Читать «Быть княгиней. На балу и в будуаре» онлайн - страница 210

Вероника Богданова

Нрав народов, говорящих на диалекте венецианском, так как и их наречие, приятен и приветлив. Они, как все итальянцы, благородны, привязаны. Кочующие писатели! Пора вам мириться с правдой, пора вам не судить о нынешних итальянцах по летописям среднего века, о французах по преданиям времен регента, русских же по рассказам Маржерета, Ансело или Массона! Путешественник, не знавший языка, обычаев, наполненный предрассудками, мимоезжий, торопливый, может ли основать суждение? В дорожной, скучной, пыльной карете, погруженный в медвежью шубу, борющийся с метелью и холодом, иностранец может ли в гостиницах понять характер людей природы? Всякая наука требует времени и таланта; сколько же более нужны они в познании народа и человека? Конечно, утонченный ум может скорым взглядом поймать некоторые разбросанные замечательные черты, ибо каждый народ имеет свои общие, – согласна, но, чтобы быть Лафатером народа, нужен гений, не всем данный, до правды же каждый мыслящий может достигнуть учением и глубоким наблюдением. Народ итальянский, населяющий малую часть Европы, составлен из стихий столь различных, что можно применить к нему слова Мицкевича: «Это мир мозаиков, в котором каждая часть дышит своею жизнию».

Падуя. Мая 25

Древним Джиотто, законодателем правильного рисунка, расписана алфреско вся церковь, стоящая близ римских развалин арены. Головы, выражения их напоминают кисть Рафаэля и доказывают, сколь часто сей ангел живописи смотрел на сухие, но благородные произведения основателя Флорентийской школы. Последний суд занимает целую стену той церкви: от Бога Саваофа с одной стороны течет на спасенных луч благодати, с другой – луч гнева Господня на осужденных, а Сатана и поглощает и бросает отверженных в неугасаемое пламя. Тут какой-то Папа идет на вечное мучение, но, хотя падший, не теряет привычки своего сана земного: он благословляет другого грешника, который стоит перед ним на коленях. Глубокая мысль! Сколь часто благословение руки не соответствует благословению сердца! Сколь часто формы религии отделены от чувства ее и суть не что иное, как пустая пелена, содержащая один пепел и кости! Но что чувствительнее, святее искреннего, душевного благословления? Оно падает на главу младенца, как роса на нераспущенный цветок; он залог примирения и прощения, – и под сенью чистого благословения даже целые поколения долго цветут и красуются.

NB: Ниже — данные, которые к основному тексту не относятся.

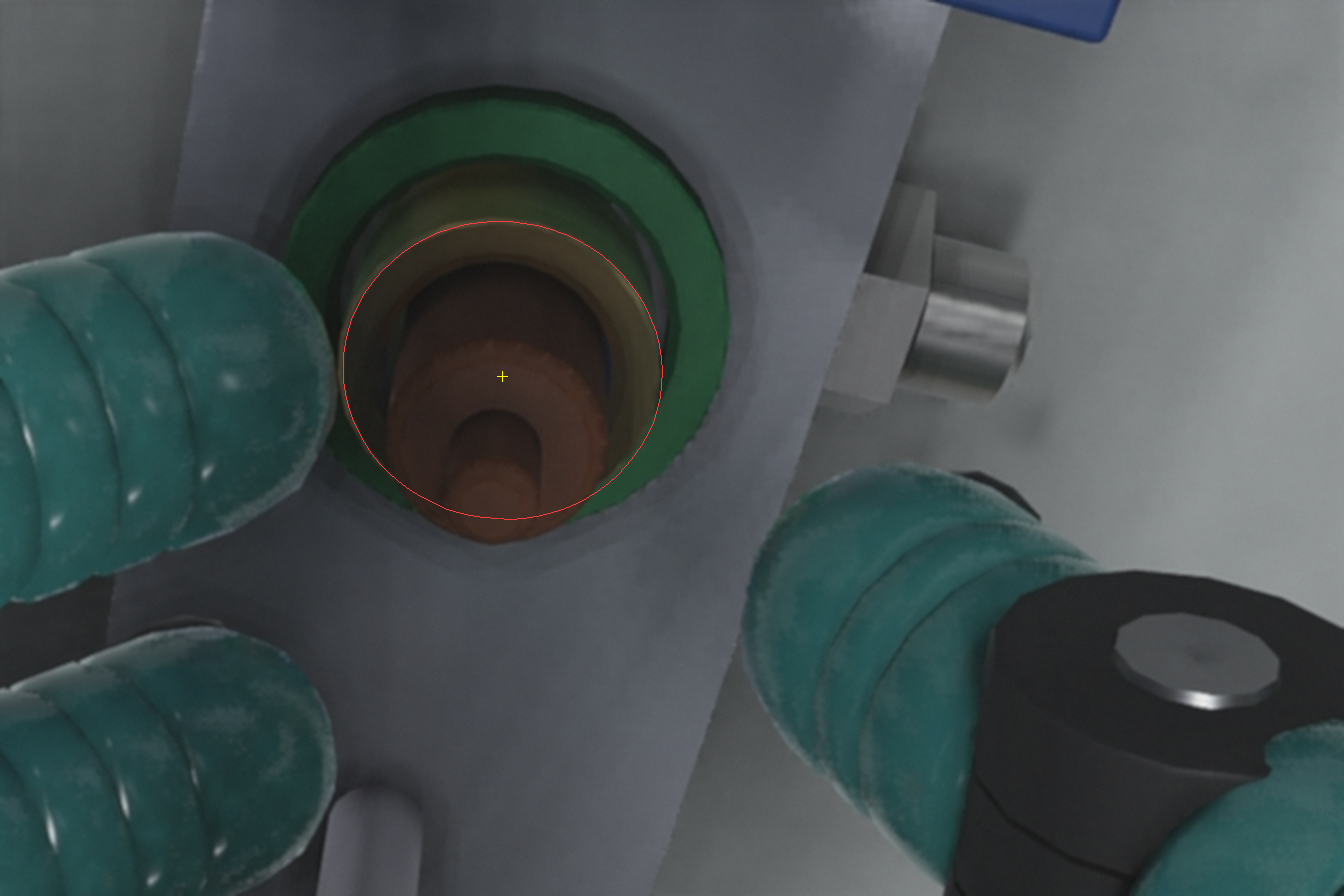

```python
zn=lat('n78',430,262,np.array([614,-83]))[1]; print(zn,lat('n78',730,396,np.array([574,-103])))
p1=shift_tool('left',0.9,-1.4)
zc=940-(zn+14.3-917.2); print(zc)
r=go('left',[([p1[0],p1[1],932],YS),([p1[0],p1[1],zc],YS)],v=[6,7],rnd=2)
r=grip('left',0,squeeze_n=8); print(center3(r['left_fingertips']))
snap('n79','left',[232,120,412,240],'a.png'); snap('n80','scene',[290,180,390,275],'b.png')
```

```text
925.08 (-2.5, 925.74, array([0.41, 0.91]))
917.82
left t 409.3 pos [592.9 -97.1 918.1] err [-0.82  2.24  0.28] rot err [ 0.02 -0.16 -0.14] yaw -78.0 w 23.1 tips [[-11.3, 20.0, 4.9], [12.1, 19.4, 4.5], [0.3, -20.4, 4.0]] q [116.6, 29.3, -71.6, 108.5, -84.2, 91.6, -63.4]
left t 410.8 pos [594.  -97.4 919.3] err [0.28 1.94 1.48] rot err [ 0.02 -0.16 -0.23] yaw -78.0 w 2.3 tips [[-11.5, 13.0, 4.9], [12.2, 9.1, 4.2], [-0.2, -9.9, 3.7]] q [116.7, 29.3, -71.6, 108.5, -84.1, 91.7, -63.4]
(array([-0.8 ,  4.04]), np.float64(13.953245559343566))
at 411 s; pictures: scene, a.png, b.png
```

В том же храме вдруг три имени являются памяти; имена Джиотто, Микеланджело и Данте. Смотря на последний суд, кто не вспомнит о фреске пророка-художника. Предмет один, понятие не то. Между двумя произведениями, которых нельзя сравнить в совершенстве исполнения, мы видим ту же разницу, какая есть между статуями первых времен резьбы Греческой и века Фидиаса. Джиотто как-то боится дать слишком много движения своим фигурам. У него люди без страстей, и мудрая рука его рисовала последний суд терпеливо, без страха, без порывов. Микеланджело, напротив, живописуя тот же предмет, живет и действует в своей картине, – сам протягивает скорую руку спасенным, сам поражает громом преступников, ведет барку Харона и сам ужасается лиц отверженных, явившихся под его кистью. Христа же, чтоб изобразить во всей силе, во всей красоте, он одарил чертами эллинского бога солнца, поэзии и гения. Христос у него походит на Феба – мысль смелая, но изящная.